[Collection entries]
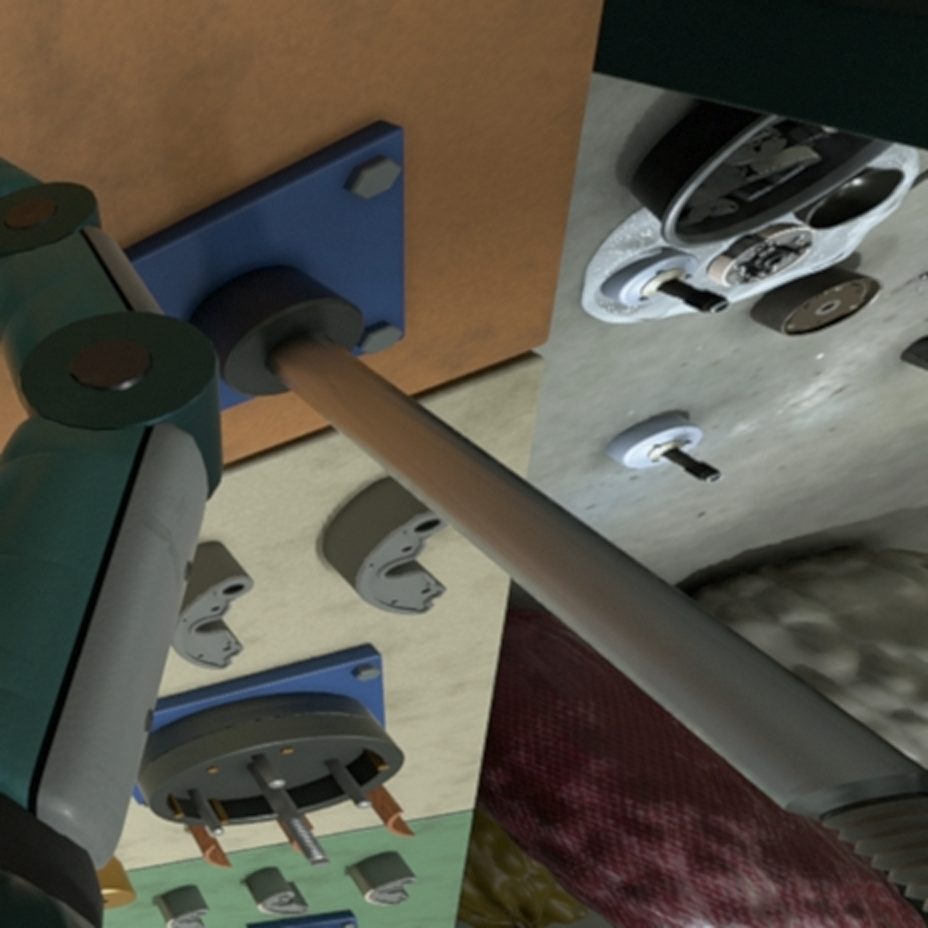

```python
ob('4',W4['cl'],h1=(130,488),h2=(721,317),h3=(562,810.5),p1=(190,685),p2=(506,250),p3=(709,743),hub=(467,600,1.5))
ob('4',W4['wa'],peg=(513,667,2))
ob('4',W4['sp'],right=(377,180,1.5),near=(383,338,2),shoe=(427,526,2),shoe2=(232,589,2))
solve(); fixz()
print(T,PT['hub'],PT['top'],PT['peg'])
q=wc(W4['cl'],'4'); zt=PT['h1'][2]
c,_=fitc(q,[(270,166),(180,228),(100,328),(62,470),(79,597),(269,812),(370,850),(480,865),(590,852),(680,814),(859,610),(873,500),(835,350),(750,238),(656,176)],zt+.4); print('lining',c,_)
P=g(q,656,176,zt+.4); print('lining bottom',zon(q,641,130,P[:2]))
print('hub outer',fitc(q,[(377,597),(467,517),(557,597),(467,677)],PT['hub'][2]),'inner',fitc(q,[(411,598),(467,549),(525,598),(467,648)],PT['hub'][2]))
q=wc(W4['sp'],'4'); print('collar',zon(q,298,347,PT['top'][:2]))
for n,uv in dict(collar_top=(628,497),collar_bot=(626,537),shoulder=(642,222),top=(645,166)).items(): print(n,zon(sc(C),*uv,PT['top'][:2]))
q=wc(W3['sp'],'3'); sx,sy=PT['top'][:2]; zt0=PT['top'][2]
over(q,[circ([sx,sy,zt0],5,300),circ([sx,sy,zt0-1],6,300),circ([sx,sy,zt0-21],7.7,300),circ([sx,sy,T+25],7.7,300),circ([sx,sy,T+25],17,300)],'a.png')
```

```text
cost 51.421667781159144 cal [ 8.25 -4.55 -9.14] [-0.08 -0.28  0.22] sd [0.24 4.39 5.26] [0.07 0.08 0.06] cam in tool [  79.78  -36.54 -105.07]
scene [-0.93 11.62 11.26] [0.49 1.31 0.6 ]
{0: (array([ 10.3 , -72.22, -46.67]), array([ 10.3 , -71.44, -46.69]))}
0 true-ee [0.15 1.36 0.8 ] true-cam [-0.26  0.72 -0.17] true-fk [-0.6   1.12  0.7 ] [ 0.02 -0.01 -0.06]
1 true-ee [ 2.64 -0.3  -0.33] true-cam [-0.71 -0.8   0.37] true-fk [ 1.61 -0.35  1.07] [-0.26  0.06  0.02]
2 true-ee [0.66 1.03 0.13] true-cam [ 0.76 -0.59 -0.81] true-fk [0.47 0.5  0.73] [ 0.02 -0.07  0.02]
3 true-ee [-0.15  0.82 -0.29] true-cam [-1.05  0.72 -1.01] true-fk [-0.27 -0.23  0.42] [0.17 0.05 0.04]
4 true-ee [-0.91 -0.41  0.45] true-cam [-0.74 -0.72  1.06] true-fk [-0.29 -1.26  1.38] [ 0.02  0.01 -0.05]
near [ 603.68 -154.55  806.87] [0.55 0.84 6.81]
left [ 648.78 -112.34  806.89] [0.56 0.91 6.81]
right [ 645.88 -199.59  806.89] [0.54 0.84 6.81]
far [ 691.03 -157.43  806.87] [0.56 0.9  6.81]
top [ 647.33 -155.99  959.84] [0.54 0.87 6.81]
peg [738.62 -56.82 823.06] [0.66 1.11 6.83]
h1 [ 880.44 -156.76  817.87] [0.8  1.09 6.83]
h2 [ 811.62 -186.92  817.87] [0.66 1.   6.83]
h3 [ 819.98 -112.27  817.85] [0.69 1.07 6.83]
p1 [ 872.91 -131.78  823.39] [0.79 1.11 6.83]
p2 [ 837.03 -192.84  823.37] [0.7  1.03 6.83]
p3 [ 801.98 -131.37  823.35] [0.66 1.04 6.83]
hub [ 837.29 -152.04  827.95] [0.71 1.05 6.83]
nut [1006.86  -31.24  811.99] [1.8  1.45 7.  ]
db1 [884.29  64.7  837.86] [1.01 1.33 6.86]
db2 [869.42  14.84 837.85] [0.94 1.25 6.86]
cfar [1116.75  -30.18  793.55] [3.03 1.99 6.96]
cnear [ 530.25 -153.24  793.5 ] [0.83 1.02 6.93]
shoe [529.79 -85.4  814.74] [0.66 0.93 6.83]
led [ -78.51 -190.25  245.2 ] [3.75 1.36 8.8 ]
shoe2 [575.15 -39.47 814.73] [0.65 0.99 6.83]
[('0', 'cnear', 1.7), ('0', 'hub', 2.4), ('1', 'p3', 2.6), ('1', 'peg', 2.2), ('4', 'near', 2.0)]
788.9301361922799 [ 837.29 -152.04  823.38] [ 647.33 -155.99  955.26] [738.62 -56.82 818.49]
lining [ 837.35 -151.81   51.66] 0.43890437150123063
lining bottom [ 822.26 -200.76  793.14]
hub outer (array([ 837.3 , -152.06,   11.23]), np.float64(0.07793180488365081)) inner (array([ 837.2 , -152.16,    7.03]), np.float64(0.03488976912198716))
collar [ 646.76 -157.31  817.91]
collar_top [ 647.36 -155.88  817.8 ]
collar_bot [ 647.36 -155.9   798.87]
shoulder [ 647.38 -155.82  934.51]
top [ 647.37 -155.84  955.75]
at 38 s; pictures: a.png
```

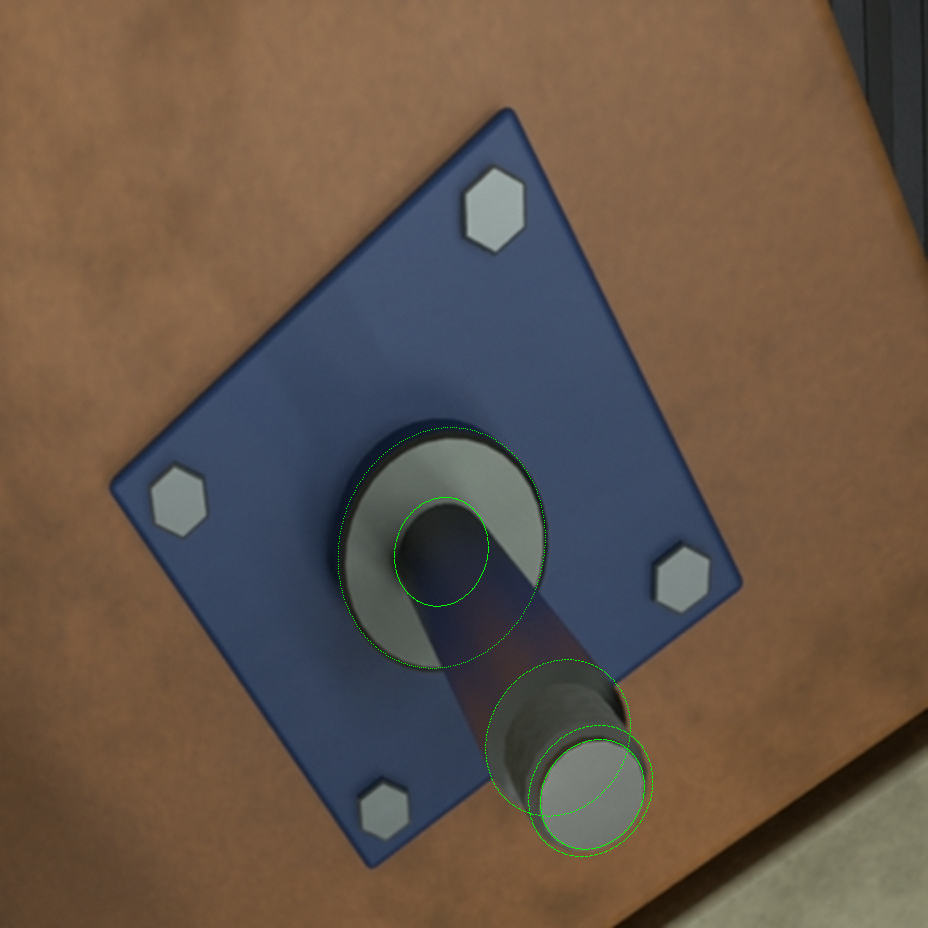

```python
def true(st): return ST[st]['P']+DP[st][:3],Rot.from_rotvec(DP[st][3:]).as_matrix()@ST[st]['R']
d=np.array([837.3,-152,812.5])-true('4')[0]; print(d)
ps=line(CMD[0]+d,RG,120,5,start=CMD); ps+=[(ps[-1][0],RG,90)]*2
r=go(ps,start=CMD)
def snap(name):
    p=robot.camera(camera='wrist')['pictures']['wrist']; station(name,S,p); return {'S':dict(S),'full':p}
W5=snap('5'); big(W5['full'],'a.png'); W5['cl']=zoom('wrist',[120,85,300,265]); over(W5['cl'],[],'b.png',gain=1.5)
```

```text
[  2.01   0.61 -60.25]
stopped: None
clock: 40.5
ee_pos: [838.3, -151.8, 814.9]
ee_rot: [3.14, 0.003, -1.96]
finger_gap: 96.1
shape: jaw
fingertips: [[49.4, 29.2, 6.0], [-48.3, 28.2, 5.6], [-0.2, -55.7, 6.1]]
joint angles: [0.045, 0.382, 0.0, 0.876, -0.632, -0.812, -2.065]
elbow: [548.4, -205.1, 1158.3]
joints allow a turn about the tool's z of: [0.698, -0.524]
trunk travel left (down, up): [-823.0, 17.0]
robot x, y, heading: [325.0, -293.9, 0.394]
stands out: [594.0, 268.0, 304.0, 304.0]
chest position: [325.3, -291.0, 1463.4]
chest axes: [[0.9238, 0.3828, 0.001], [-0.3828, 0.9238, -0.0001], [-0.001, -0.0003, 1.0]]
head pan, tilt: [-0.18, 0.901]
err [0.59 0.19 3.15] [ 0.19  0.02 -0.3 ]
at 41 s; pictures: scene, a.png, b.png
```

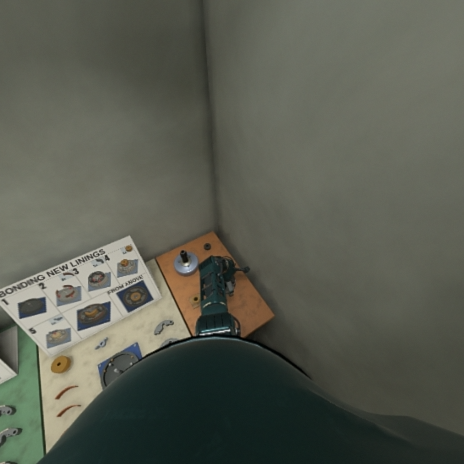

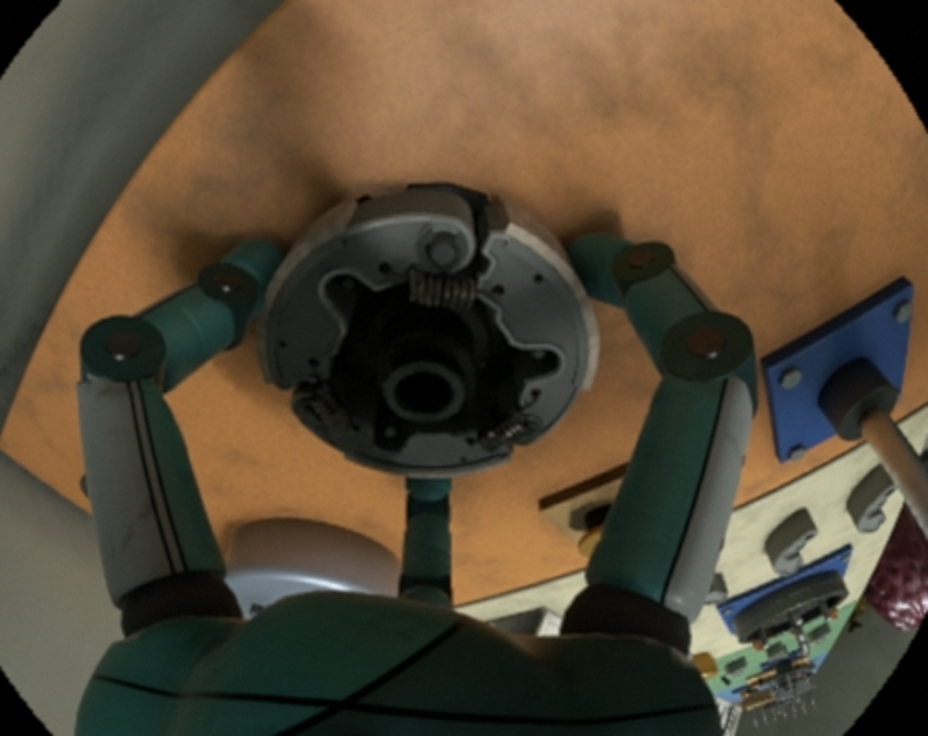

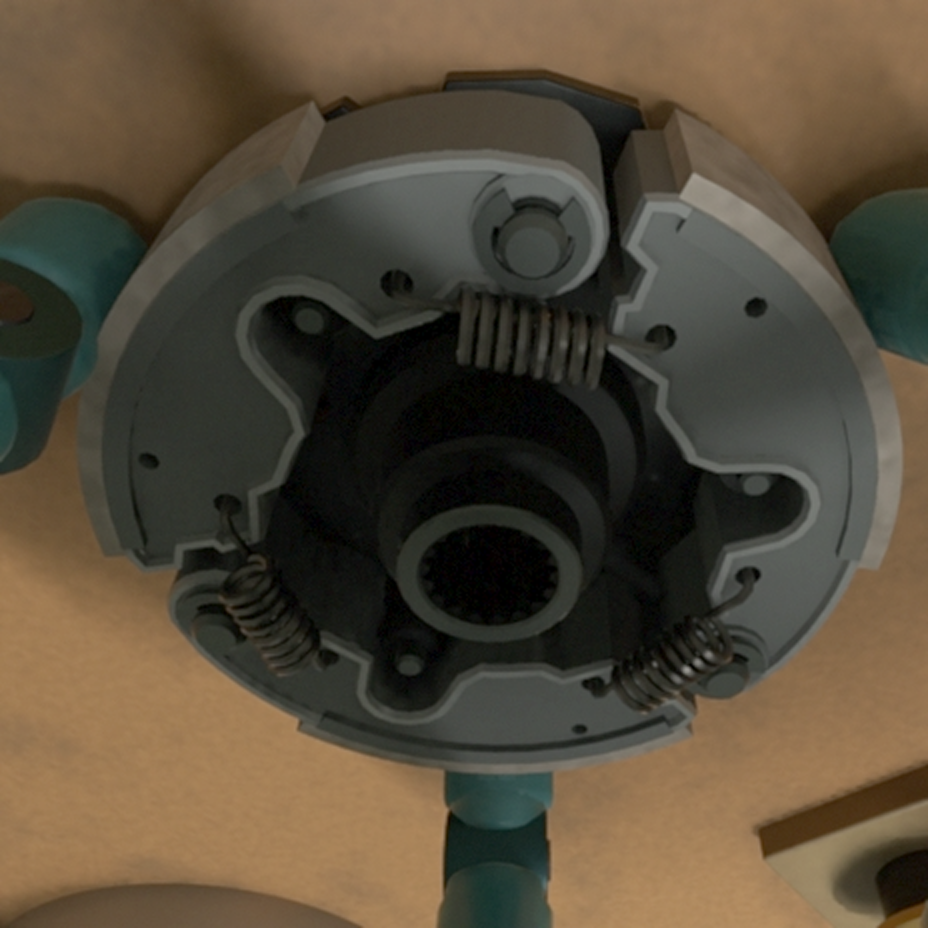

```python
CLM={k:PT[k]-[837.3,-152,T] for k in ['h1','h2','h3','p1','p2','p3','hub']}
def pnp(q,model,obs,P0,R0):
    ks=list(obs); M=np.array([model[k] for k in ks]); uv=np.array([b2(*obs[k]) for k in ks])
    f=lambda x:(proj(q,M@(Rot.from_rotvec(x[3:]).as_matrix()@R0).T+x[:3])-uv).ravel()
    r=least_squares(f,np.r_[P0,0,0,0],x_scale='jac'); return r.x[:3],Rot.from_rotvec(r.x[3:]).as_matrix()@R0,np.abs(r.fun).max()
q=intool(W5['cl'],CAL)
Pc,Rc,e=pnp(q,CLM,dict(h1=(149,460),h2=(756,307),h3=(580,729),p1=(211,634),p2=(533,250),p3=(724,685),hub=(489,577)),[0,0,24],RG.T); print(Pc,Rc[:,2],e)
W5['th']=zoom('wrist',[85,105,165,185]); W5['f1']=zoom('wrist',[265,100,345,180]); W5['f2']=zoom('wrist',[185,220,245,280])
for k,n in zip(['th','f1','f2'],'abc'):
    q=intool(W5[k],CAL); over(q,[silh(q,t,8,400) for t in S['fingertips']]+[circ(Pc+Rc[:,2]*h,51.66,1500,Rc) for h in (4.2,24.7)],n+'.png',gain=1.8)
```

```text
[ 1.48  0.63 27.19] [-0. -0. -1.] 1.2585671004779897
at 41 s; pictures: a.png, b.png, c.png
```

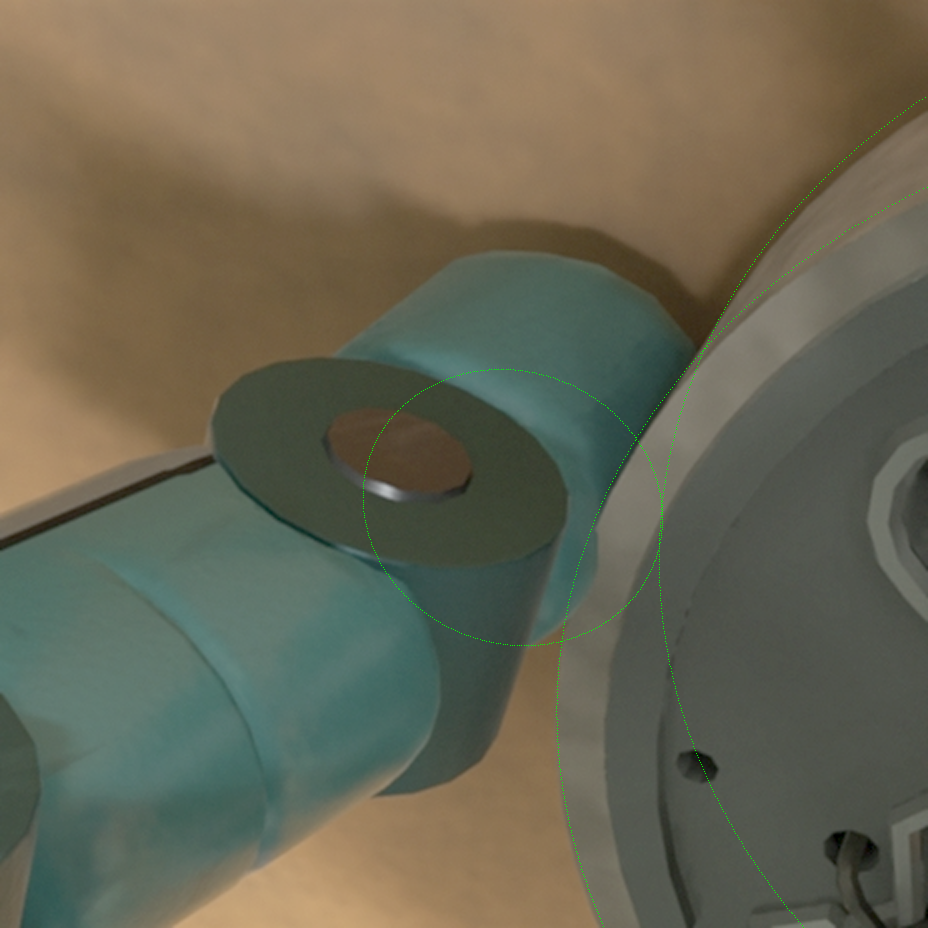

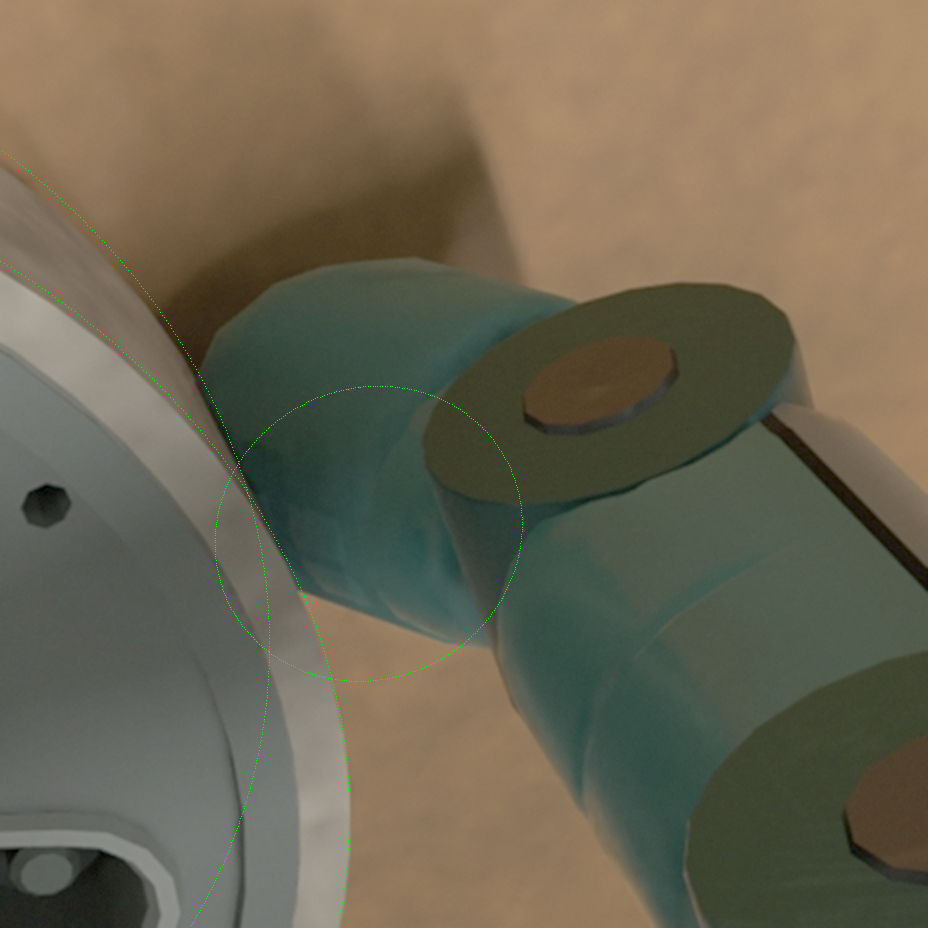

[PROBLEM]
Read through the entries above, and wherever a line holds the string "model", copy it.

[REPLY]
def pnp(q,model,obs,P0,R0):
    ks=list(obs); M=np.array([model[k] for k in ks]); uv=np.array([b2(*obs[k]) for k in ks])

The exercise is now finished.